Congo army battles militia led by ICC-convicted warlord Lubanga

Heavy clashes have erupted in eastern Congo between government forces and a militia led by a convicted war criminal, leaving civilians dead. The fighting pits the Congolese army against the Convention for the Popular Revolution (CPR), founded by Thomas Lubanga, once jailed by the International Criminal Court for recruiting child soldiers. Lubanga, an Ituri native, announced his movement earlier this year to oust the regional government, adding to the volatility of a region already torn by M23 rebel advances.

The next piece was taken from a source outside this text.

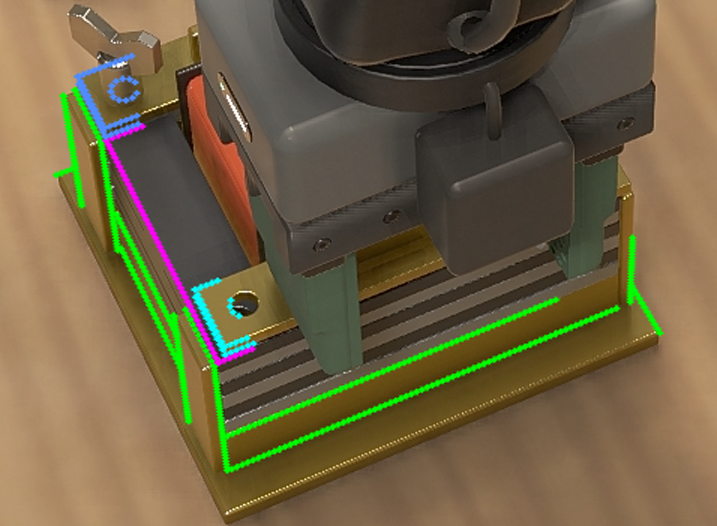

The army accused CPR fighters of launching several assaults north of Bunia, claiming twelve militants were killed in operations spanning two locations. A CPR commander, speaking anonymously, confirmed the clashes but reported only one casualty on their side, disputing the army’s account.

Civil society activist Dieudonne Losa said nineteen civilians, including thirteen elderly women and four young girls, have been killed during the recent escalation. “What is happening north of Bunia is an unacceptable situation,” Losa told Reuters, decrying the violence’s toll on vulnerable communities.

Lubanga’s history is steeped in conflict. Convicted in 2012, he served eight years before being freed in 2020 and controversially appointed to a peace task force. In 2022, he was kidnapped by rebels, an incident he blamed on government complicity, and later relocated to Uganda, where his political ambitions persisted.

U.N. experts have accused him of mobilising fighters to aid local militias and the Rwanda-backed M23, though his current command strength remains uncertain. The renewed violence underscores the fragility of eastern Congo’s peace efforts, where old warlords, new militias, and entrenched rebels intertwine in a cycle of bloodshed.